Californians are not known for stoicism. Citizens of a state that exemplifies the excesses of the therapeutic culture are known for emoting—usually loudly, often publicly, and frequently well beyond their listener’s point of exhaustion. When it comes to the state’s congested freeway system, however, Golden State residents have developed a high threshold for pain. Sure, the phenomenon of “road rage”—bursts of violence unleashed by clogged thoroughfares—originated in Los Angeles. But it’s the exception that proves the rule. For every motorist driven to mania, thousands more quietly accommodate themselves to the fact they won’t get where they’re going anytime soon. Think of it as the soft tyranny of low expectations.
It takes a true disaster to inflame the passions of California drivers grown accustomed to inconvenience. Over the holidays, they experienced precisely that: on the afternoon of Wednesday, December 14, a tanker trunk filled with 8,800 gallons of gasoline exploded on Highway 60 in Montebello, a community in eastern Los Angeles County’s San Gabriel Valley. The resulting flames were so intense that they caused the concrete in a section of freeway overpass to explode, forcing the California Department of Transportation to close that part of the freeway for the better part of a week in order to demolish the bridge. With Highway 60 acting as a prime conduit for commerce flowing from the ports of Los Angeles and Long Beach—the nation’s busiest as measured by number of containers—to the massive distribution centers of the Inland Empire to the east, the ramifications for trade were brutal.

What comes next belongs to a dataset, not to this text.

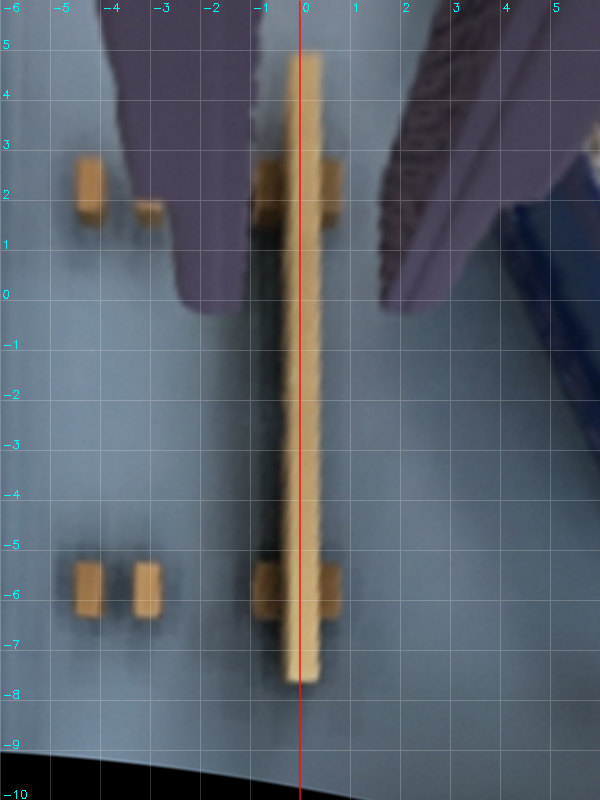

In responding to the incident, Governor Jerry Brown took a page from the playbook of one of his predecessors, Pete Wilson, the state’s Republican governor from 1991 to 1999. In the aftermath of 1994’s devastating Northridge Earthquake (a 6.7 on the Richter Scale), which destroyed sections of another vital Southern California artery, Interstate 10, Wilson waived the traditional regulations (including exhaustive environmental studies) that most California construction projects must satisfy before going forward. Wilson’s emergency approach—combined with performance incentives that indexed bonuses for contractors to how quickly the freeway was rebuilt—led to I-10’s reopening in 66 days. The initial projection estimated 26 months. Now Governor Brown has used his official declaration of a state of emergency to waive several statutes and regulations that would impede the rebuilding process.
The instinct favoring swift action is sound, particularly given the economic consequences for Montebello and the surrounding communities. But it invites a question: why does it take an emergency to get roads built quickly and efficiently in California? A 2008 Milken Institute study estimated that, without serious changes to California’s approach to infrastructure, the statewide costs of congestion would skyrocket to $42 billion a year by 2030. As it stands, Bay Area commuters lose an average of 50 hours per year to road congestion. It’s worse still in Los Angeles, where drivers average 64 hours per year idling in traffic.
As is often the case in California, however, near-universal accord in diagnosing a problem doesn’t translate to effective action. The obvious solution—expanding the state’s freeway capacity—is expensive, and most green and NIMBY groups oppose it. Environmentalists fret that expanding access would only strengthen the state’s car culture, putting more vehicles on the road and increasing carbon emissions—though vehicles idling in traffic tend to generate substantially higher greenhouse-gas emissions than those in free-flowing commutes.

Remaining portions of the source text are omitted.